Lescano: «Bella partenza Il Pescara potrà stupire»

28 Settembre 2022

Il bomber: «I giovani seguono i più esperti e stiamo bene fisicamente»

PESCARA. Sguardo “cattivo”, idee chiare per il futuro e un bottino positivo dopo le prime cinque gare di campionato. Facundo Lescano, 26 anni, è argentino ma ha l’Italia nel cuore e per uno che è nato a Mercedes guidare l’attacco dei biancazzurri non deve essere un problema. L’esordio il 10 gennaio 2015 con il Torino in serie A nella gara contro il Milan finita 1-1 (prese il posto di Darmian), un futuro roseo davanti e quell’offerta irrinunciabile dalla Premier di 800.000 euro che arrivò ai granata. Il Torino, però, rifiutò e mandò il giocatore in prestito in C (Melfi e Monopoli). Ma la carriera di Lescano non si impennò e il bomber argentino finì addirittura in D. Quindici gol all’Igea prima della chiamata del Parma, ma la vera rinascita arrivò con la Sicula Leonzio. Da quell’anno (2019) tre stagioni in C (le altre con Sambenedettese ed Entella) tutte in doppia cifra prima della chiamata del Pescara. L’inizio è stato incoraggiante: due gol segnati, altrettanti assist e soprattutto tanta sostanza in campo. «Non mi era mai capitato», ha detto Lescano, che ieri ha lasciato anzitempo l’allenamento per un lieve fastidio inguinale, «di fare così tanti assist e peccato non aver visto Cuppone tutto solo sabato scorso a Foggia altrimenti sarebbero stati tre. Ma sono contento dell’inizio di campionato». Lescano si racconta a 360°, partendo da Foggia e dal risultato così netto e per certi versi sorprendente. «E’ stata una partita pazzesca da parte nostra. Il 4-0 ha sorpreso anche noi, ma la prestazione è stata quella che ci aspettavamo perché abbiamo preparato benissimo la partita e in campo siamo riusciti a fare quello che ci ha detto il mister. Poi sono contento del mio gol arrivato a fine primo tempo. Poi abbiamo approfittato di qualche loro difficoltà».

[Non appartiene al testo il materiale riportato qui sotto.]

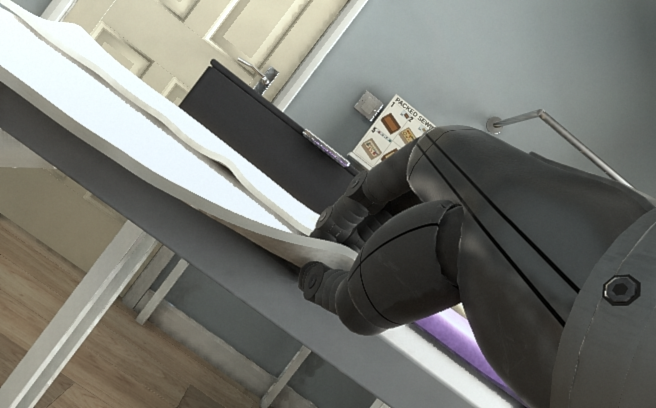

Cinque partite, quattro vittorie. Inizio importante, se lo aspettava?
«Sono sincero, dico di si. In ritiro avevamo lavorato davvero bene e la nostra forza è quella di non prendere gol. Deriva dal fatto che fisicamente stiamo bene. E, nonostante un calendario impegnativo, abbiamo dimostrato di potercela giocare con tutti. Un rammarico? Con il Crotone meritavamo almeno il pareggio».

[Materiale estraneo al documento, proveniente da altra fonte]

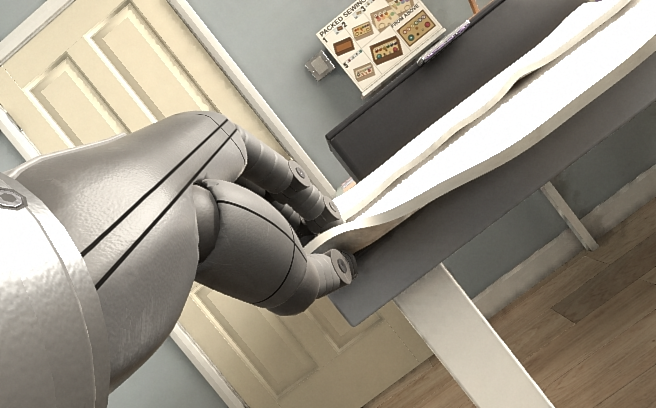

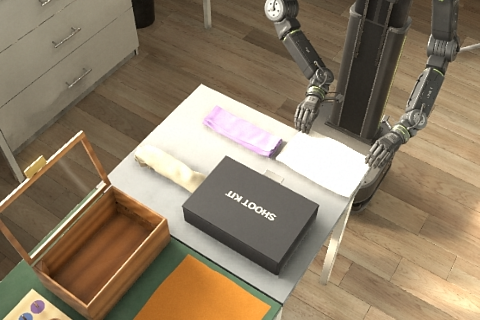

In campo state dimostrando di essere un gruppo solido ed equilibrato.
«Il nostro segreto è che i giovani, tutti di valore, stanno ascoltando sempre quello che dicono i più esperti. E chi è arrivato da categorie superiori si è subito calato nella realtà. Penso che questo mix sia davvero importante».
Un famoso proverbio dice: non c’è due senza tre e il quarto vien da sé. Negli ultimi tre anni è andato sempre in doppia cifra in serie C.

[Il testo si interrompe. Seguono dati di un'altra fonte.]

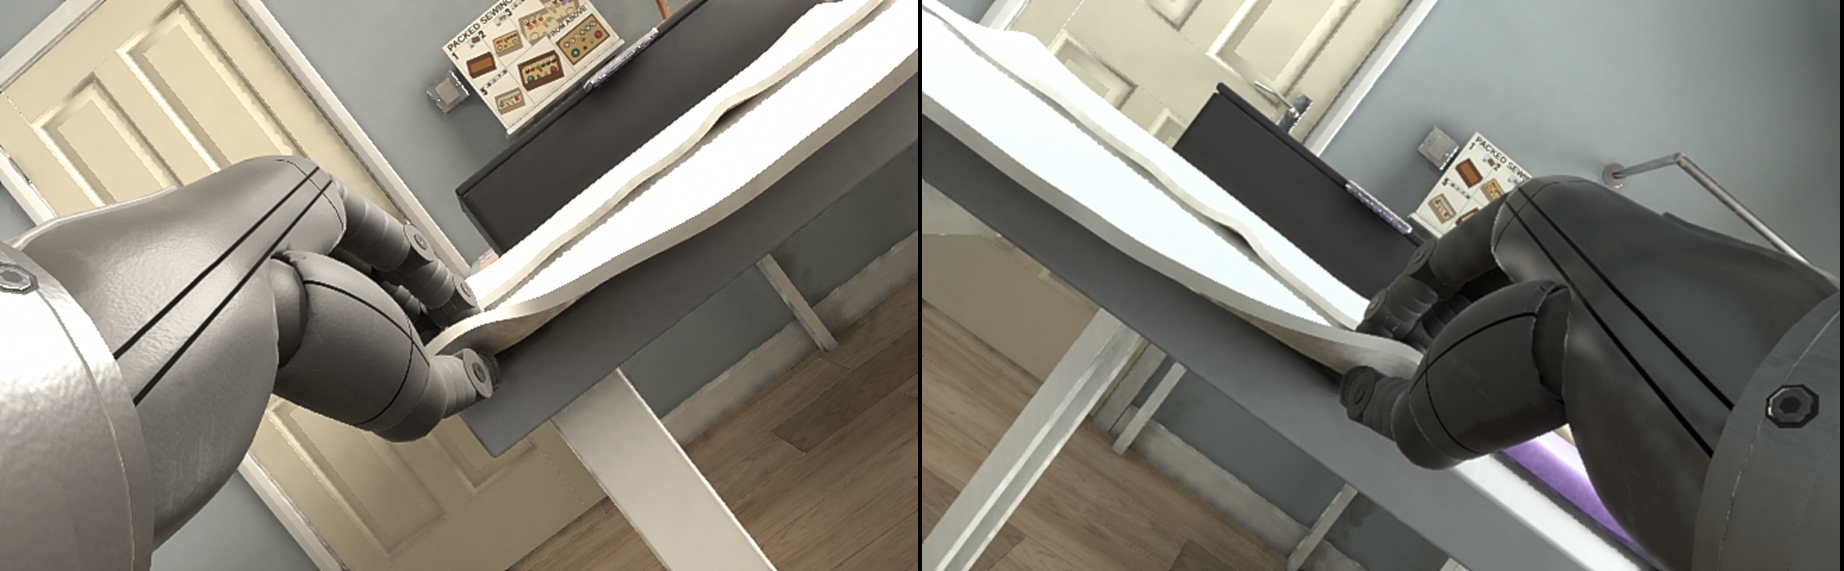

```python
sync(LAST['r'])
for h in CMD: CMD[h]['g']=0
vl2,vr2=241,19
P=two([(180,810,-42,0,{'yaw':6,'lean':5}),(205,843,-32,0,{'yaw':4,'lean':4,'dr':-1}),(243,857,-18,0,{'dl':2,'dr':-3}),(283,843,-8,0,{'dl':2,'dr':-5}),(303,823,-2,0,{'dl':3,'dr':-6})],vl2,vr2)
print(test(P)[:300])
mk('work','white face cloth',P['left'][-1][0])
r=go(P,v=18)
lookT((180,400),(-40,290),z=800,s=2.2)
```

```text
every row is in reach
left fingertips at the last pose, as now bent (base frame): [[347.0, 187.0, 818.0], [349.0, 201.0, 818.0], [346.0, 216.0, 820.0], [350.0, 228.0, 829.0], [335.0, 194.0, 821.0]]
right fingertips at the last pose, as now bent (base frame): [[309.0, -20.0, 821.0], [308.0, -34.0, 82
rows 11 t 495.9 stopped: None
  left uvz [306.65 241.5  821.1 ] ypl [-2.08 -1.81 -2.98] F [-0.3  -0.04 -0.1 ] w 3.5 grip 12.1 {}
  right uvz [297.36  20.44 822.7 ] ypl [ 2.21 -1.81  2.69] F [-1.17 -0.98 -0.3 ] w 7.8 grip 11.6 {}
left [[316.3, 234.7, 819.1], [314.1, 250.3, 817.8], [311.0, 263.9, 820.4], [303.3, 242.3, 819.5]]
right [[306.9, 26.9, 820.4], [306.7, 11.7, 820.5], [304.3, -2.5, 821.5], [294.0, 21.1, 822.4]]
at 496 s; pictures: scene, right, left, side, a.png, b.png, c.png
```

«Speriamo. Sono partito bene, ma voglio sottolineare di nuovo che gruppo che siamo. Ci aiutiamo a vicenda e avete visto che splendida palla mi ha dato Cancellotti a Foggia? E Cuppone davvero io non lo avevo visto libero. Altrimenti gli avrei passato la palla e gli avrei fatto fare gol volentieri come a Latina. Se mi ha perdonato? Ma certo, siamo tutti e due salentini…».
Il prossimo appuntamento, sabato alle 17.30, contro il Monterosi. E c’è un particolare: ci sarà di fronte Rocco Costantino che è il capocannoniere del girone.
« Ha segnato due rigori sabato scorso e a noi non ne danno ancora nessuno. Se dovesse capitare? Decide il mister chi tira. Costantino è un attaccante di categoria, negli ultimi anni ha fatto sempre bene. L’ho incrociato quando era a Bari. Il Monterosi è una squadra giovane e dinamica. Sarà di sicuro una partita difficile. E sono certo che il nostro pubblico sabato ci darà una grande mano».
L’Argentina ha una grande scuola di bomber. E Lescano a chi si è ispirato?
«Ho due giocatori che seguivo davvero con attenzione: Diego Milito e Gonzalo Higuain. Ma se proprio devo sceglierne uno dico Milito».